Friday, 20 April 2012

FREEDOM IN THE CAGE: We urge the Parliament, TO SAY NO TO INTERNET CENSORSHIP


Jantar Mantar, 22nd April 2012, Sunday, 11AM to 5PM


Artists, musician and internet users will participate and talk

We are putting cages at Jantar Mantar with artists inside playing guitars and painting canvases. This symbolizes that IT rules have caged our freedom which was granted by the constitution of free India. 

It is about our basic democratic right of free speech. It is about police not knocking on our doors for forwarding emails. It is about what you and I can put up on our blogs without worrying whether it hurts the rich and the powerful. 

We support free speech, free knowledge and free software

Organized by: Save Your Voice 

Dear All,  
Government has enacted laws that give it a free pass to censor our Facebook posts, listen to every Skype conversation we have, monitor our tweets or blogs oraccess private photographs and documents we store online, or track our location using our mobile phones or surveil all of your online activity. We want to tell our government that they cannot use vaguely defined laws and loopholes to take away our freedom of speech and expression.

On 11th April 2011, the Government notified the new Information Technology (Intermediaries Guidelines) Rules, 2011 prescribing various guiding principles to be observed by all internet related companies. These rules will 

1. Lead to a clamp down on the freedom of speech and expression enshrined in the Constitution of India by providing for a system of censorship/self-censorship by private parties; 

2. Adversely affect the right to privacy of citizens by allowing Government agencies to access their information;

3. Will severely hamper the growth of internet penetration in India, and consequently lead to a slowdown of economic growth;

4. Limit the growth of various IT related industries and services (in particular cyber cafes, search engines and bloggers).

In addition, mandatory data retention would force the Internet Service Provider to create vast and expensive new databases of sensitive information about an individual. That information would then be available to the government, in secret and without any court oversight. 

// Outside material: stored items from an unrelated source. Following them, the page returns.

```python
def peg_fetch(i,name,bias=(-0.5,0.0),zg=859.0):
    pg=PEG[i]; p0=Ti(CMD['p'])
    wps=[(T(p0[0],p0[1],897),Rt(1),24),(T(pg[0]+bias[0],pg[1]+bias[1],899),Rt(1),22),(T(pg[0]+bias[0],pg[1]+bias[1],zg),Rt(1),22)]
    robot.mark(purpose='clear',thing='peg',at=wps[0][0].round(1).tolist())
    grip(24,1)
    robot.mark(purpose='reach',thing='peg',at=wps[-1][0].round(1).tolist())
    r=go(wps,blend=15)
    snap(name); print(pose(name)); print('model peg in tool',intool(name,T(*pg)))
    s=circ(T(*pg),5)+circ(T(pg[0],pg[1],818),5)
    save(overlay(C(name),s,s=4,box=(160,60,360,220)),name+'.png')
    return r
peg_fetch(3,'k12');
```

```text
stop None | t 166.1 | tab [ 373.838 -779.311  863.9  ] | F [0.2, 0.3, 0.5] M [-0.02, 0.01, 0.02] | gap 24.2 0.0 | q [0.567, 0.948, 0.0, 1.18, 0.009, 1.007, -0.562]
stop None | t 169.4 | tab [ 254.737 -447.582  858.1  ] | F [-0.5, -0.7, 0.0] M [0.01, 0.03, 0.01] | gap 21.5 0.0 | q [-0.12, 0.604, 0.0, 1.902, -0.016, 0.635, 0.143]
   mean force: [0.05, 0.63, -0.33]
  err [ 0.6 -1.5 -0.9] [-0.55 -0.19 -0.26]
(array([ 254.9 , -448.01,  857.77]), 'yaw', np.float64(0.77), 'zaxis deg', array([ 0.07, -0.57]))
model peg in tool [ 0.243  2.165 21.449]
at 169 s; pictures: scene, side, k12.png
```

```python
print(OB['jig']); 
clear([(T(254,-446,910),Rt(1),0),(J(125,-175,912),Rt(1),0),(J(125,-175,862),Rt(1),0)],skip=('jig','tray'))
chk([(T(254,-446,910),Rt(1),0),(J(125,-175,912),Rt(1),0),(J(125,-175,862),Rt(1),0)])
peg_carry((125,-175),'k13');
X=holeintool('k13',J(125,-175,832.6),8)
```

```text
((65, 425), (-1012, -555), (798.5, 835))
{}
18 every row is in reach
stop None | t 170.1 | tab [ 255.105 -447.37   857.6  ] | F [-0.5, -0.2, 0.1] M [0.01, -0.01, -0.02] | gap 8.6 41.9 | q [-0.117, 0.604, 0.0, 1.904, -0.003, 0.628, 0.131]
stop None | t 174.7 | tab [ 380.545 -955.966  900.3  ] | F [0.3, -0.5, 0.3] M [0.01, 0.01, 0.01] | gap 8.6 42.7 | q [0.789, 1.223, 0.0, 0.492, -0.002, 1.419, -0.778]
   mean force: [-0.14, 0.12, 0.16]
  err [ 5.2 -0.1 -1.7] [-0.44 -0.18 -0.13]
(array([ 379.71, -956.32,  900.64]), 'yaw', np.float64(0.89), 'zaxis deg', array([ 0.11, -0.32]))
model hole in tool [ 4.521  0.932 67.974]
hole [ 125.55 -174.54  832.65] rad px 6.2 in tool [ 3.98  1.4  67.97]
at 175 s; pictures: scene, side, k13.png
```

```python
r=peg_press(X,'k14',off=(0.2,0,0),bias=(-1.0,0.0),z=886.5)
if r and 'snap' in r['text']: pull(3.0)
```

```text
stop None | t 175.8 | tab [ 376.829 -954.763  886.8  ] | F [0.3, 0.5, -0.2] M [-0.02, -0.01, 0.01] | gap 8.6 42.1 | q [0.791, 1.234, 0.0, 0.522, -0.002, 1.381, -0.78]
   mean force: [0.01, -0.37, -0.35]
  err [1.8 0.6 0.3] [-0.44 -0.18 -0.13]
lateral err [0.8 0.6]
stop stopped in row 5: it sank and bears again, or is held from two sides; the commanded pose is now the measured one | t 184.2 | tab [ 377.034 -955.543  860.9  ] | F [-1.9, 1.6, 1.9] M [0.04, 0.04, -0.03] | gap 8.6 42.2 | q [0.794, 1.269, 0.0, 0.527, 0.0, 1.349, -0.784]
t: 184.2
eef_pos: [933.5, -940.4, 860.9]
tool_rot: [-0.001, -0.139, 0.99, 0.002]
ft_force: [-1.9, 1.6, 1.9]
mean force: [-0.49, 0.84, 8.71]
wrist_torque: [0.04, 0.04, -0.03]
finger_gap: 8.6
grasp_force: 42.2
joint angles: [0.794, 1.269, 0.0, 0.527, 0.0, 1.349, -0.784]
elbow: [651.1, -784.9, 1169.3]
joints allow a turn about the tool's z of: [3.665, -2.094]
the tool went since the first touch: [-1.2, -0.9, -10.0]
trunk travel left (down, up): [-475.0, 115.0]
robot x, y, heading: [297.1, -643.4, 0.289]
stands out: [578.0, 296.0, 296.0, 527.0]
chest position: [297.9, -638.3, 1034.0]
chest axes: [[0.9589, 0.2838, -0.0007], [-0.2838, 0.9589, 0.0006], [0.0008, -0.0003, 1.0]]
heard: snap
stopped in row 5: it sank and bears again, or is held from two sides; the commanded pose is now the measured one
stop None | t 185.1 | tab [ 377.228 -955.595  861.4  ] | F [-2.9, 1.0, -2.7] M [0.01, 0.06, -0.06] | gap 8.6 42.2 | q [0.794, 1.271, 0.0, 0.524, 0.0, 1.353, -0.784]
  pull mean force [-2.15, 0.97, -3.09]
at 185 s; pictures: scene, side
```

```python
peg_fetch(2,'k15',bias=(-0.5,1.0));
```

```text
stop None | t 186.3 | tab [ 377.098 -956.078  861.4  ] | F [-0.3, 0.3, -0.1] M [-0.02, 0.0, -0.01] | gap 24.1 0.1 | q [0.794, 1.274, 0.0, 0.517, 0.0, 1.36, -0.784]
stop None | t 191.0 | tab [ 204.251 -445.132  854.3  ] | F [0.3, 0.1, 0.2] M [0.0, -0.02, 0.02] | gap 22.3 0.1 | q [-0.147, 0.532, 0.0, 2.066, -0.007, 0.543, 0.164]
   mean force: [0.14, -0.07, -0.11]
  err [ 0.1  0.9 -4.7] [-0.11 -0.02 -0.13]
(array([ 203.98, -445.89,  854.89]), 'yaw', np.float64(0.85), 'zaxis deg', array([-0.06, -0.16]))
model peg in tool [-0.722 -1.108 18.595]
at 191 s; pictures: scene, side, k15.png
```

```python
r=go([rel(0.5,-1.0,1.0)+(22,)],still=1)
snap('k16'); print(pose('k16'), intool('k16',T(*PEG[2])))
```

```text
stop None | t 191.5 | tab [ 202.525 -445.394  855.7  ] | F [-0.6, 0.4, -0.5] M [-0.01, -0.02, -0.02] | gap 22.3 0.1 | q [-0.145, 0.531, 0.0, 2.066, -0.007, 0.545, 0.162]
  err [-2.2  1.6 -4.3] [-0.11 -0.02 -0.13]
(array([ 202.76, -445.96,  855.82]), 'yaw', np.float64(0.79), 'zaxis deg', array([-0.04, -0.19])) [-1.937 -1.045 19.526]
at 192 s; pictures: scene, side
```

Sh. P. Rajeev , Hon'ble Member of the Rajya sabha has moved an annulment motion to get these rules abolished and the motion has been admitted and is expected to come up in this budget session . The Bangalore MP  Rajeev Chandrashekar has spoken in Parliament in support.  It’s also interesting to note that  a professor of chemistry of the Jadavpur University was arrested recently  along with his neighbour for allegedly posting a cartoon on a popular social networking site and forwarding emails, cases were booked under the IT ACT as well.   

The Government notified this on April 13, 2011 the Information Technology (Intermediaries guidelines) Rules, 2011 prescribing guidelines to be observed by the intermediaries. The rules were issued in exercise of the powers conferred by clause (zg) of subsection (2) of section 87 read with sub-section (2) of section 79 of the Information Technology Act, 2000 (Act 21 of 2000). The provisions of the new rules are unconstitutional as they affect the right to freedom of speech and expression as well as right to privacy of citizens, are arbitrary being violative of Art. 14 of the Constitution of India and are ultra vires of the parent act.